В 1961 году, всего за несколько месяцев до выхода Адольфа на пенсию, у Эммы случился серьезный сердечный приступ. Симон и ее муж Макс Либстер, выполнявшие свою миссионерскую работу в Париже, по очереди приезжали помогать в течение нескольких недель. Когда врач предположил, что Эмма не проживет более пяти лет из-за серьезных проблем с сердцем, Арнольды и Либстеры решили жить вместе. Они переехали в Экс-ле-Бен, красивый городок в Савойе, где еще не было Свидетелей Иеговы.
Теперь Симон заботилась об Эмме. Лекарственные травы и все виды доступного лечения в курортном городке помогли Эмме счастливо и активно прожить еще 17 лет. Она даже участвовала в основании собрания Свидетелей Иеговы в Экс-ле-Бен.
Тем временем Евгения, которая овдовела после повторного замужества, вышла на пенсию в 1968 году и переехала из Одерена в Экс-ле-Бен, чтобы быть ближе к своей сестре. Каждый день она навещала родных и обедала вместе с ними. Евгения пережила свою сестру на 10 лет.
Силы Эммы постепенно уменьшались. Она потеряла слух, и иногда ее голос был едва слышен. Но она продолжала писать короткие ободряющие письма и вкладывала их в журналы «Сторожевая башня», чтобы раздавать людям. Сидя в машине, терпеливо ожидая возвращения шофера, она махала рукой прохожим и вручала им журнал с письмом.
В декабре 1977 года Адольф перенес инсульт. Его сразу доставили в местную больницу, где он скончался. Симон вернулась с обручальным кольцом своего отца. Эмма посмотрела на дочь и тихо сказала: «Да, я знаю». После долгой паузы она продолжила: «Когда Адольф вернется, он снова сможет слышать. И как прежде он сможет учить и укреплять веру людей в Бога».
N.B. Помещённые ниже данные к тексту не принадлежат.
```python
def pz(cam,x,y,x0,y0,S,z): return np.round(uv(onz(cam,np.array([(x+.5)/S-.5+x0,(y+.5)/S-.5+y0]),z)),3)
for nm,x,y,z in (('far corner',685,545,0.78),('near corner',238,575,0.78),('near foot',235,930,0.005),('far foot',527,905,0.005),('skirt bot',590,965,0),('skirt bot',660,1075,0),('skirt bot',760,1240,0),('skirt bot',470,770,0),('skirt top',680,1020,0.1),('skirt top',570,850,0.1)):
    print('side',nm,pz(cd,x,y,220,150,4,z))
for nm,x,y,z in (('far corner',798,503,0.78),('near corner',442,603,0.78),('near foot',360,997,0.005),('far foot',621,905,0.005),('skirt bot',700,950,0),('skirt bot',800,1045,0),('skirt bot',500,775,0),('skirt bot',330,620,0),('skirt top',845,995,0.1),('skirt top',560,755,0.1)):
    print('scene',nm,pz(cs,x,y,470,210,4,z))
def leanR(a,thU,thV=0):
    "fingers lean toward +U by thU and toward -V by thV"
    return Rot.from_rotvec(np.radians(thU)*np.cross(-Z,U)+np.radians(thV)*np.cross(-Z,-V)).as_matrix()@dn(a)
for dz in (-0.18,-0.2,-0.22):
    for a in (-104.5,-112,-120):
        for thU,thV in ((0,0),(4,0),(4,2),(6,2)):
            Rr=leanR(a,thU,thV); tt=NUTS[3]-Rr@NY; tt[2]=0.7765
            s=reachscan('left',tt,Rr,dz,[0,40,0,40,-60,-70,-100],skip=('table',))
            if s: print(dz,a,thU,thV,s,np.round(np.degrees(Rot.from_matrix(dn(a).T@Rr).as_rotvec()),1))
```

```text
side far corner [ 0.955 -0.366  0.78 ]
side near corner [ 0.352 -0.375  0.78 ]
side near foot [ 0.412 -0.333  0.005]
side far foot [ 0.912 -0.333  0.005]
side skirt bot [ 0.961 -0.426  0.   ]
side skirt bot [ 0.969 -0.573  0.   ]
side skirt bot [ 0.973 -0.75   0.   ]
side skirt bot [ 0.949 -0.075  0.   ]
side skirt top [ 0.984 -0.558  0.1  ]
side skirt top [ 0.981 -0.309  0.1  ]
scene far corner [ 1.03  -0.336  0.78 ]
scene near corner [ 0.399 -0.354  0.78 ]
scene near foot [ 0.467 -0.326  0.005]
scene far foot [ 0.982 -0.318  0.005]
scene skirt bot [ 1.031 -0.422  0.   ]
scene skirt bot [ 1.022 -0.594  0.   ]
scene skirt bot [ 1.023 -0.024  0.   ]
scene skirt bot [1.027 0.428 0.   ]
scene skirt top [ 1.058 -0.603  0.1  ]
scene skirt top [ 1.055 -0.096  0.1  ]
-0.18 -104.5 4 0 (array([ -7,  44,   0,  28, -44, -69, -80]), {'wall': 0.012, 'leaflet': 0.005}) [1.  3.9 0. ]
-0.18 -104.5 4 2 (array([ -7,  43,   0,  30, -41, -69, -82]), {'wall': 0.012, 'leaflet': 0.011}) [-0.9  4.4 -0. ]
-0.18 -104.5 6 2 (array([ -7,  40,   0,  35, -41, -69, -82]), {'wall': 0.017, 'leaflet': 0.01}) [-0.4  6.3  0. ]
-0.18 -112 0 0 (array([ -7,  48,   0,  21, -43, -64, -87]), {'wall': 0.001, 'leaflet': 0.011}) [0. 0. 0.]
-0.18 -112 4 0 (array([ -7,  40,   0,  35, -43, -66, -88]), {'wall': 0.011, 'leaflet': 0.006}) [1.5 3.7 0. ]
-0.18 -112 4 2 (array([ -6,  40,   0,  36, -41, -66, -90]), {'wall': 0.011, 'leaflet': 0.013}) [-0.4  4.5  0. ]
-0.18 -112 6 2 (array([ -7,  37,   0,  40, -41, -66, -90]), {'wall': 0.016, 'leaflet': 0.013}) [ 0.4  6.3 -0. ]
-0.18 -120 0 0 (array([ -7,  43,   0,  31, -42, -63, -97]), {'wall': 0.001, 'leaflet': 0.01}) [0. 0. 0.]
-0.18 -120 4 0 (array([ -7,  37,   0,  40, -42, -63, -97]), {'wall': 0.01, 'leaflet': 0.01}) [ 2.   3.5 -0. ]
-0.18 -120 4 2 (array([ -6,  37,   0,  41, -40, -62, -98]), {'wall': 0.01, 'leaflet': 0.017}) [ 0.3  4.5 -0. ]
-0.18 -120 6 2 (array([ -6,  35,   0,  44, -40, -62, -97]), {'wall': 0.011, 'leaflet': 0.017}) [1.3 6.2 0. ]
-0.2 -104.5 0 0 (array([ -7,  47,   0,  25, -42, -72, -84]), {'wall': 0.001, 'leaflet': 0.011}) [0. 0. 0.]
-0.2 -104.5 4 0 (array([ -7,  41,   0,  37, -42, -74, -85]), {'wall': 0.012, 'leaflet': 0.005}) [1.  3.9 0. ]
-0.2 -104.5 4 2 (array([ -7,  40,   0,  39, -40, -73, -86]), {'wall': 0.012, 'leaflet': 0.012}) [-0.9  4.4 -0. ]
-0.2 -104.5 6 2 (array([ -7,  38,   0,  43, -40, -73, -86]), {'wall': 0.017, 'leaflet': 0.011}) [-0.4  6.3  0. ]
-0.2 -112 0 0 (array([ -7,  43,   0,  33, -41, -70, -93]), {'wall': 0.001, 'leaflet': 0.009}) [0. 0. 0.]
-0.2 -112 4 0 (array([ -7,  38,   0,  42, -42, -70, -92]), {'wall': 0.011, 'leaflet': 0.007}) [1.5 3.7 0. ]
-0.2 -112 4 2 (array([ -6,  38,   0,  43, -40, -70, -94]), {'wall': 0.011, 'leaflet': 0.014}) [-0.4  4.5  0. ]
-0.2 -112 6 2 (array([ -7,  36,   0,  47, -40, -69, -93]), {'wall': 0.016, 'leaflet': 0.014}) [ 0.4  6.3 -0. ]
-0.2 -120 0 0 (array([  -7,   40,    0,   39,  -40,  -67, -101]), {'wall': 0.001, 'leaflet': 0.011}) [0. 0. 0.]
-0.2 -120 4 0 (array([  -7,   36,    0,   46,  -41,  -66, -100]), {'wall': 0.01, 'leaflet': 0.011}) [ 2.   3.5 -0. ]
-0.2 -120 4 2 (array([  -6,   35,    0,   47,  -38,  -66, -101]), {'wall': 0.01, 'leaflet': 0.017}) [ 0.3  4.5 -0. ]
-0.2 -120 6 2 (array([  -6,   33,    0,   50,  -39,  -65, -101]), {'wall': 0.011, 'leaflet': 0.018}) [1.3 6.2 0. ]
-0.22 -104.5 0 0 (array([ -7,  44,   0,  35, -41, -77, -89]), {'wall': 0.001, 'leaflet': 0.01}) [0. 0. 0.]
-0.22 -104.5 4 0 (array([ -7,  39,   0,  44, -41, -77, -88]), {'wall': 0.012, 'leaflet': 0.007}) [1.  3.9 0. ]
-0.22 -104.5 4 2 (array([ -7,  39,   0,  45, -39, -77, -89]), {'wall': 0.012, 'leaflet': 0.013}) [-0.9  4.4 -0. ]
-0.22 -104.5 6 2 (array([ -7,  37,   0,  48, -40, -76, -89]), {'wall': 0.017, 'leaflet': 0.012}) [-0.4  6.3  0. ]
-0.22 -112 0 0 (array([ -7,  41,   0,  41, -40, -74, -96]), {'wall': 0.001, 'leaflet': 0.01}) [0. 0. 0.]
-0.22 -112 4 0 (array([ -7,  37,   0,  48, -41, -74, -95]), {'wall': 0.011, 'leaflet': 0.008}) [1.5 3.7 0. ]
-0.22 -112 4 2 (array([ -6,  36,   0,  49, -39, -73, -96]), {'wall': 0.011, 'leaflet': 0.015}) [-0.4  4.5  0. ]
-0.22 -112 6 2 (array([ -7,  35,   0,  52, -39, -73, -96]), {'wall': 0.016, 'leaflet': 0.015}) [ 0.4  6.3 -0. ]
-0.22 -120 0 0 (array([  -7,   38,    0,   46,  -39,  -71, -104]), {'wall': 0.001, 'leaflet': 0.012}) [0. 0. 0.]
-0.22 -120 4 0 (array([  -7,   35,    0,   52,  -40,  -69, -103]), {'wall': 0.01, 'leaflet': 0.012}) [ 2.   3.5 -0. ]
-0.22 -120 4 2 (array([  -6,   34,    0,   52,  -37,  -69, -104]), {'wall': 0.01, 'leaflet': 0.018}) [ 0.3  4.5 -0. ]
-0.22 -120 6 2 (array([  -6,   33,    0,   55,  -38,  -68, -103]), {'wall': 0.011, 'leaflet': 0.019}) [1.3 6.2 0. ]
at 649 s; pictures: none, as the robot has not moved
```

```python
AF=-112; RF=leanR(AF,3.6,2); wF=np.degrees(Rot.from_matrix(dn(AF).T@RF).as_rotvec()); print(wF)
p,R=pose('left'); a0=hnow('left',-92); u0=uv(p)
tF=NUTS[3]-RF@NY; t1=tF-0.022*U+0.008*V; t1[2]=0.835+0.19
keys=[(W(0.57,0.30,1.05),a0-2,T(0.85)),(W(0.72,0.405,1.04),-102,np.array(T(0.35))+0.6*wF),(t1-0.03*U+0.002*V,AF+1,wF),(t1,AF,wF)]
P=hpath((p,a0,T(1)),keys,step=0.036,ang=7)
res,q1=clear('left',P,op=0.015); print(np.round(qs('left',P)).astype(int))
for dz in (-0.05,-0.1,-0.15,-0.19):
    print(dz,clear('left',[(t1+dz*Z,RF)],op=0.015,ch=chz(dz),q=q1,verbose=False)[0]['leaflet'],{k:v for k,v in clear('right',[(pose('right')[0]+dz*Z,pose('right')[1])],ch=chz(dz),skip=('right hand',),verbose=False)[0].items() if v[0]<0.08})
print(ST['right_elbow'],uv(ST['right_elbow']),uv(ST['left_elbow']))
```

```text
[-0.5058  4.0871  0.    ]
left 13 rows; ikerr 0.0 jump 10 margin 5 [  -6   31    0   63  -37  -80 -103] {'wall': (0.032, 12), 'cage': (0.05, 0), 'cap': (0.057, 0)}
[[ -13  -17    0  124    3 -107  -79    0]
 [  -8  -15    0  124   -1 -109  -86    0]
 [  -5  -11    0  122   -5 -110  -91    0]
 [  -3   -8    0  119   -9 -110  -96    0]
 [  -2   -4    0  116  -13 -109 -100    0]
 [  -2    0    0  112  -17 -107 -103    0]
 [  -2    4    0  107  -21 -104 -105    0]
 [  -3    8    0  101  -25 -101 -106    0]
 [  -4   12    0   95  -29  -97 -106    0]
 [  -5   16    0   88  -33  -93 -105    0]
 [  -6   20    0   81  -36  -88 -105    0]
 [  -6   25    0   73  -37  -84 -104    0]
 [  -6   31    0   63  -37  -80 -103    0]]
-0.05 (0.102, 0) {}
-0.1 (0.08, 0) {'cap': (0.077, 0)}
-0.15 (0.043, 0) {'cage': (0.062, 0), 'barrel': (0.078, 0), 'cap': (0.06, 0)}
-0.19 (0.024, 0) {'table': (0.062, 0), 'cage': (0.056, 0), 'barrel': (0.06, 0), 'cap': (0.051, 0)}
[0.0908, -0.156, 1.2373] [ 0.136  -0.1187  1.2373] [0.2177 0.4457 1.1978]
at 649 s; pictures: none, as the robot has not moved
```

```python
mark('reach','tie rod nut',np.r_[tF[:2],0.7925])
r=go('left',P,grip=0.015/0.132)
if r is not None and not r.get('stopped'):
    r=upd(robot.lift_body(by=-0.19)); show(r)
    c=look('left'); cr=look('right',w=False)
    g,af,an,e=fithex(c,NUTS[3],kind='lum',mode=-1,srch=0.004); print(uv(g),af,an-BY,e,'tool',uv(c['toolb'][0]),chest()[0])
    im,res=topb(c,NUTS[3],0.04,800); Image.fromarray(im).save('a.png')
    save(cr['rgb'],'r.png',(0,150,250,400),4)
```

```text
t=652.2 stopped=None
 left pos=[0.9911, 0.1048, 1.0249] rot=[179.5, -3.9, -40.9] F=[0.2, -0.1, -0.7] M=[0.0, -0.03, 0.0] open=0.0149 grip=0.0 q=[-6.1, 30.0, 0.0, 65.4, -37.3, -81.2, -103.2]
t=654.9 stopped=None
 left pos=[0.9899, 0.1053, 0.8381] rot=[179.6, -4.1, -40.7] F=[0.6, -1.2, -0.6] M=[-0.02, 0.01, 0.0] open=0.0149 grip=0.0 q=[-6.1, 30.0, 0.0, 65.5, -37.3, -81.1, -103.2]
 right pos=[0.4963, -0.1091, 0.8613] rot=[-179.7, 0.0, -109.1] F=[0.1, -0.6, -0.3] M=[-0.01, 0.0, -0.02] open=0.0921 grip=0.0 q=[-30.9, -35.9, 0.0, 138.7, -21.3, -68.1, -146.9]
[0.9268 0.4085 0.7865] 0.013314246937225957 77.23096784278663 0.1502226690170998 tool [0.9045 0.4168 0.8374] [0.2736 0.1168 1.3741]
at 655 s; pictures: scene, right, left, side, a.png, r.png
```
Эмма пережила мужа на 16 месяцев. Она слабела, но продолжала читать Библию и делала заметки на полях: результаты своих исторических исследований о царях стран, окружавших древний Израиль. Евгения, не понимала смысла этого занятия, которое она считала для Эммы утомительным. Она спросила сестру, зачем та это делает? Эмма ответила: «Во время воскресения, когда я встречу, скажем, кого-то, кто жил во времена Саргона, я хочу иметь возможность понимать то время и то, как оно повлияло на взгляды этого человека. Только тогда я смогу найти для него нужные слова».
В марте 1979 года восьмидесятилетнюю Эмму доставили в больницу. Это была последняя неделя ее борьбы за жизнь. Эмма знала, что приближается конец. Симон сидела рядом с ней, когда Эмма обратилась к ней с просьбой, которая оказалась последней. Она хотела, чтобы Симон навестила соверующую, многие годы служащую Богу, которая только что перенесла серьезную операцию: «Сходи к Жозефине. Ей нужно, чтобы ты позаботилась о ней и утешь ее!»